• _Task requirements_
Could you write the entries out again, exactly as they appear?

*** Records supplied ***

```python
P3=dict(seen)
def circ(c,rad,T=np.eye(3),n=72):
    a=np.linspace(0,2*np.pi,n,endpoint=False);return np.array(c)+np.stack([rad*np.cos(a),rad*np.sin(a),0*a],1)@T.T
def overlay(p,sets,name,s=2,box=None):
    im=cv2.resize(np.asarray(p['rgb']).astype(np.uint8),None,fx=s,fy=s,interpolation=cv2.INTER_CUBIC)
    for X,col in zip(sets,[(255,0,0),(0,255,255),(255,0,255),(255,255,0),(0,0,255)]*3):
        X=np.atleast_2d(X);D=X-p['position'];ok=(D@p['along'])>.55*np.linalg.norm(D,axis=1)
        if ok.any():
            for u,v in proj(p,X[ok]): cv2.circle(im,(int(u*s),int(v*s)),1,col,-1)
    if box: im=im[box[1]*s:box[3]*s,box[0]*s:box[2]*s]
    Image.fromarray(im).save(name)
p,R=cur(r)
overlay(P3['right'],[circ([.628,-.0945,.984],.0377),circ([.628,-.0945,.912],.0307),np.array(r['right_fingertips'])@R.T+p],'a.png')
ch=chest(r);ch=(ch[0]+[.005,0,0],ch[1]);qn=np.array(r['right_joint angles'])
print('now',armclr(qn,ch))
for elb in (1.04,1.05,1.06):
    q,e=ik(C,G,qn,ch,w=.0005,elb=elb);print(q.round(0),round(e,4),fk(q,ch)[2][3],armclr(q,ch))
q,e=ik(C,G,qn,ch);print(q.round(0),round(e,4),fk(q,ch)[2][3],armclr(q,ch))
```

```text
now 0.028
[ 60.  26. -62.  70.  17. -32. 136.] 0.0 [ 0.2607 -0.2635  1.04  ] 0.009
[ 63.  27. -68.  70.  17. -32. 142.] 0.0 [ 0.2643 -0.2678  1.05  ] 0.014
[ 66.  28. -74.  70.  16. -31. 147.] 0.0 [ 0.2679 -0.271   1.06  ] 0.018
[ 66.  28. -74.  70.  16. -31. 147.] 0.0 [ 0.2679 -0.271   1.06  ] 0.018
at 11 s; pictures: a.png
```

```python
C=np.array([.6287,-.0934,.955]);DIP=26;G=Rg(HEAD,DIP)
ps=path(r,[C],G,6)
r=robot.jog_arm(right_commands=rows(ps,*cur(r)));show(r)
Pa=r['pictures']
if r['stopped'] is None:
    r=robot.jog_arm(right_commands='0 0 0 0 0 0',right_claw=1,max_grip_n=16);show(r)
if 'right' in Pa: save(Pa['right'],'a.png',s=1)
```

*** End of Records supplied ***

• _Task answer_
```python
P3=dict(seen)
def circ(c,rad,T=np.eye(3),n=72):
    a=np.linspace(0,2*np.pi,n,endpoint=False);return np.array(c)+np.stack([rad*np.cos(a),rad*np.sin(a),0*a],1)@T.T
def overlay(p,sets,name,s=2,box=None):
    im=cv2.resize(np.asarray(p['rgb']).astype(np.uint8),None,fx=s,fy=s,interpolation=cv2.INTER_CUBIC)
    for X,col in zip(sets,[(255,0,0),(0,255,255),(255,0,255),(255,255,0),(0,0,255)]*3):
        X=np.atleast_2d(X);D=X-p['position'];ok=(D@p['along'])>.55*np.linalg.norm(D,axis=1)
        if ok.any():
            for u,v in proj(p,X[ok]): cv2.circle(im,(int(u*s),int(v*s)),1,col,-1)
    if box: im=im[box[1]*s:box[3]*s,box[0]*s:box[2]*s]
    Image.fromarray(im).save(name)
p,R=cur(r)
overlay(P3['right'],[circ([.628,-.0945,.984],.0377),circ([.628,-.0945,.912],.0307),np.array(r['right_fingertips'])@R.T+p],'a.png')
ch=chest(r);ch=(ch[0]+[.005,0,0],ch[1]);qn=np.array(r['right_joint angles'])
print('now',armclr(qn,ch))
for elb in (1.04,1.05,1.06):
    q,e=ik(C,G,qn,ch,w=.0005,elb=elb);print(q.round(0),round(e,4),fk(q,ch)[2][3],armclr(q,ch))
q,e=ik(C,G,qn,ch);print(q.round(0),round(e,4),fk(q,ch)[2][3],armclr(q,ch))
```

```text
now 0.028
[ 60.  26. -62.  70.  17. -32. 136.] 0.0 [ 0.2607 -0.2635  1.04  ] 0.009
[ 63.  27. -68.  70.  17. -32. 142.] 0.0 [ 0.2643 -0.2678  1.05  ] 0.014
[ 66.  28. -74.  70.  16. -31. 147.] 0.0 [ 0.2679 -0.271   1.06  ] 0.018
[ 66.  28. -74.  70.  16. -31. 147.] 0.0 [ 0.2679 -0.271   1.06  ] 0.018
at 11 s; pictures: a.png
```

```python
C=np.array([.6287,-.0934,.955]);DIP=26;G=Rg(HEAD,DIP)
ps=path(r,[C],G,6)
r=robot.jog_arm(right_commands=rows(ps,*cur(r)));show(r)
Pa=r['pictures']
if r['stopped'] is None:
    r=robot.jog_arm(right_commands='0 0 0 0 0 0',right_claw=1,max_grip_n=16);show(r)
if 'right' in Pa: save(Pa['right'],'a.png',s=1)
```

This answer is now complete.